The Obama administration announced plans on Monday, 2 June, to cut US carbon emissions.  These plans give an extremely important new and much-needed lead in an area where the US has in the past been reluctant to move forward.  The announcement by the US Environmental Protection Agency will aim to cut carbon emissions from existing and new power stations and improve energy efficiency.

The EPA says that the Clean Power Plan will cut carbon emissions from the US power sector by 20% by 2030, cut pollution and, as a result, improve health, and reduce energy bills by about 8% by increasing energy efficiency and reducing energy demand.

While these aims are still modest compared with actions being taken in Europe, for example, they are a major step forward and will give a powerful lead at the climate summit in September 2014 in New York and COP21 in Paris in 2015.

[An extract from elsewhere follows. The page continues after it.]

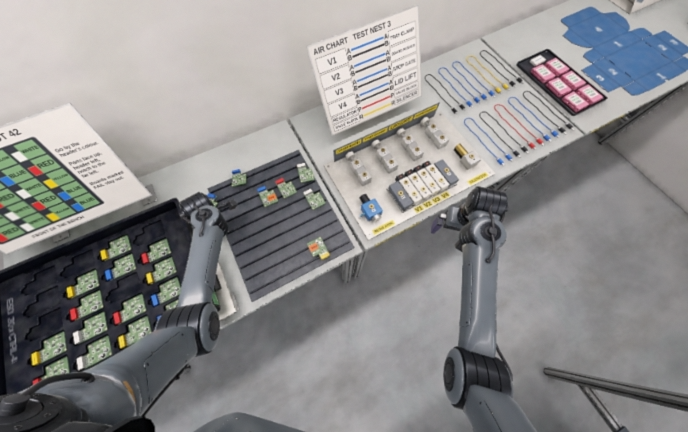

But concentrating on emissions reduction is only part of the story.  Without action to limit production of fossil fuels, we shall be no further forward.  We have seen what the impact of shale gas in the US had on US coal prices and the resulting increase in coal burn in Europe leading to higher carbon emissions in the UK and elsewhere in 2012.  Reducing coal burn in the US without reducing US coal extraction will have the same impact on coal prices.  And, if the coal is not burnt in Europe, because of closing coal-fired power stations, it will go elsewhere.  The availability of cheap coal will make it politically much more difficult for countries not already committed to reducing their carbon emissions to do so.

Cutting back on fossil fuel production is far from easy for any country.  Economies and jobs depend on it.  But it is simple Economics 101 that if demand is reduced while production is not curtailed, prices will go down.  In the absence of global agreement to reduce carbon emissions, cheaper coal will be just too tempting to some countries.  Some solution must be found.

Bard Halstad  has suggested that countries committed to emissions reduction should buy up fossil fuel deposits to leave them in the ground.  This may not work, but at least he has focused on the problem and started a debate.

Two aspects of what are needed are clear, however.  Help must be given to those regions that currently depend on coal-mining to assist them through the transition.  And, as the Commons’ Energy and Climate Change Committee recommended last month, we need to fast track decisions on carbon capture and storage.